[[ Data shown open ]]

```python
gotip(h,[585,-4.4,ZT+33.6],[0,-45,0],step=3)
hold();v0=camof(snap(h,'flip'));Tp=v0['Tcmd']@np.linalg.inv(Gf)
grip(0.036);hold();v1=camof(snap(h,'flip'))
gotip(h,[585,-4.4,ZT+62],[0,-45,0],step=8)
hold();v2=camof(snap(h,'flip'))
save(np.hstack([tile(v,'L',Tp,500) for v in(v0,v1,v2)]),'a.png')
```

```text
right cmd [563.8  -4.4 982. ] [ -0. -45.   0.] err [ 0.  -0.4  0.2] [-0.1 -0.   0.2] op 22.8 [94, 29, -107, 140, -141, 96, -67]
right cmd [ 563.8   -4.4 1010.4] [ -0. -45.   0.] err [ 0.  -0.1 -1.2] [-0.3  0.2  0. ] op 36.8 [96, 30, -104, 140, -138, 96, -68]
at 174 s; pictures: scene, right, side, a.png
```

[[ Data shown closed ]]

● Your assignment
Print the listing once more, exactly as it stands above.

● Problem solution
```python
gotip(h,[585,-4.4,ZT+33.6],[0,-45,0],step=3)
hold();v0=camof(snap(h,'flip'));Tp=v0['Tcmd']@np.linalg.inv(Gf)
grip(0.036);hold();v1=camof(snap(h,'flip'))
gotip(h,[585,-4.4,ZT+62],[0,-45,0],step=8)
hold();v2=camof(snap(h,'flip'))
save(np.hstack([tile(v,'L',Tp,500) for v in(v0,v1,v2)]),'a.png')
```

```text
right cmd [563.8  -4.4 982. ] [ -0. -45.   0.] err [ 0.  -0.4  0.2] [-0.1 -0.   0.2] op 22.8 [94, 29, -107, 140, -141, 96, -67]
right cmd [ 563.8   -4.4 1010.4] [ -0. -45.   0.] err [ 0.  -0.1 -1.2] [-0.3  0.2  0. ] op 36.8 [96, 30, -104, 140, -138, 96, -68]
at 174 s; pictures: scene, right, side, a.png
```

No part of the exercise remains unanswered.